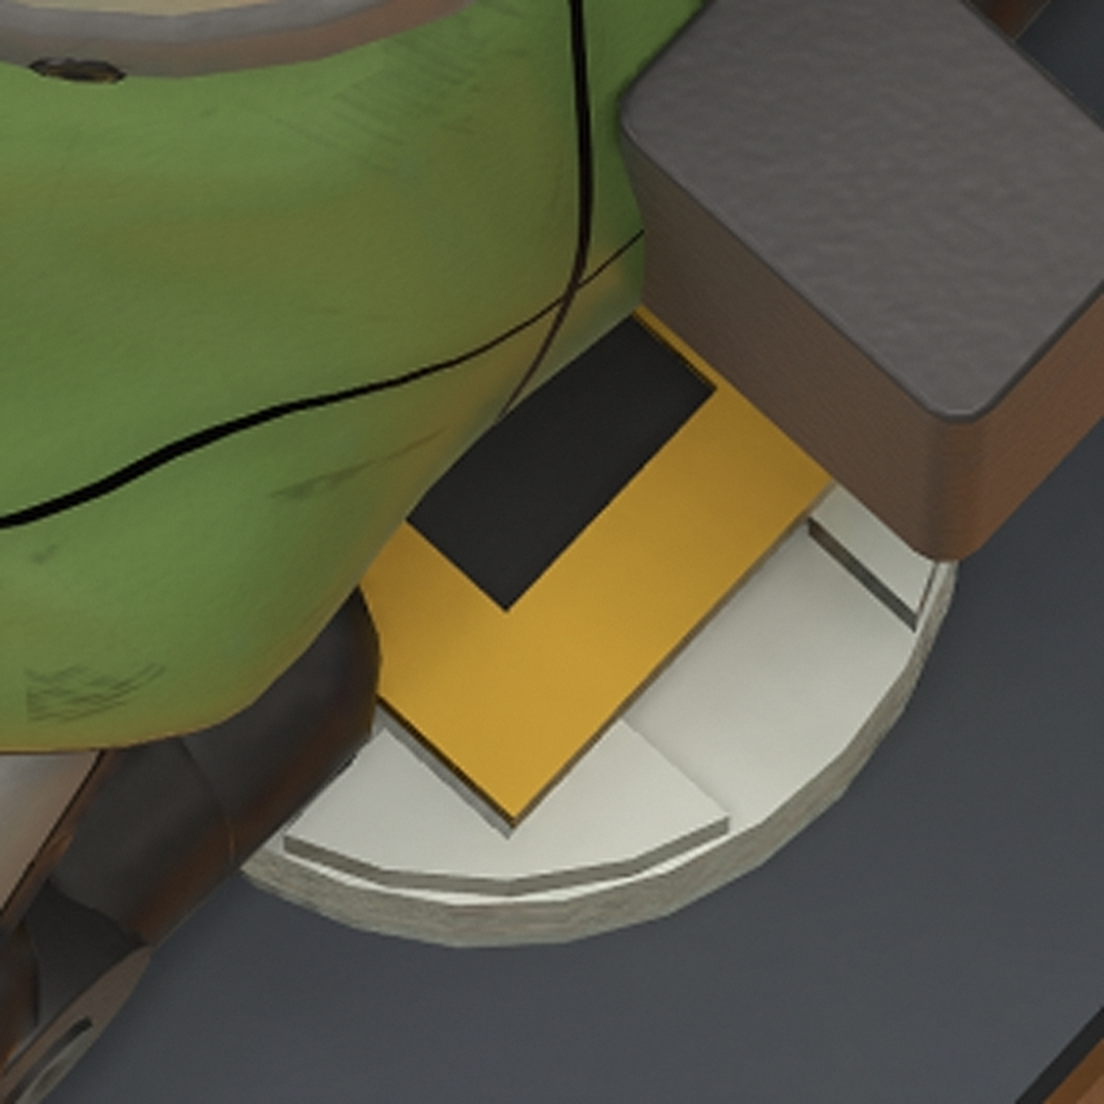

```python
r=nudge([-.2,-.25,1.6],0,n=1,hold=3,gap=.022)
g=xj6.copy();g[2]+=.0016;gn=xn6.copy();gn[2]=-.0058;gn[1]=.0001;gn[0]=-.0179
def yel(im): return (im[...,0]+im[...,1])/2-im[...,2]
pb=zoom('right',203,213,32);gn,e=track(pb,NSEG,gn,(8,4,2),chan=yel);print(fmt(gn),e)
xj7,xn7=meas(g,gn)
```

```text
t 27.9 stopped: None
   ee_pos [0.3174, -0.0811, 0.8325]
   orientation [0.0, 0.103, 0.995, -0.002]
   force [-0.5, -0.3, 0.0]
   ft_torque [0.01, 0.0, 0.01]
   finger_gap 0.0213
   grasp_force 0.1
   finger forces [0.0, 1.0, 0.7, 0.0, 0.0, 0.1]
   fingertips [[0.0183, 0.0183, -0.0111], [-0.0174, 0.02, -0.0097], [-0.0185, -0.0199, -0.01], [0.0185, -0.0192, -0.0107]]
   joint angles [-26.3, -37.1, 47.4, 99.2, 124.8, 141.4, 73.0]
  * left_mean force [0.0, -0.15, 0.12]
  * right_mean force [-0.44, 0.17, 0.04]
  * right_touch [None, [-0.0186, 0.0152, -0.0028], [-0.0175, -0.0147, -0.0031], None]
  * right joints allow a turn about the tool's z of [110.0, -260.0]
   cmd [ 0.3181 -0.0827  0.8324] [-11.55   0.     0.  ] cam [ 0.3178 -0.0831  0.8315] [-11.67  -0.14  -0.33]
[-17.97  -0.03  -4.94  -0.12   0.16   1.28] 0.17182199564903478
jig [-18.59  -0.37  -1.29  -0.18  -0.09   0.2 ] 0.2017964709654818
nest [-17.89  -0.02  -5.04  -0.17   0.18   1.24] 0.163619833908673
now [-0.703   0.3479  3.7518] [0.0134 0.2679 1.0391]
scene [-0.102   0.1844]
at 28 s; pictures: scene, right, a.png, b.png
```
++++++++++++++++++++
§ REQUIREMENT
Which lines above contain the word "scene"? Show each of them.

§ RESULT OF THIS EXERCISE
scene [-0.102   0.1844]
at 28 s; pictures: scene, right, a.png, b.png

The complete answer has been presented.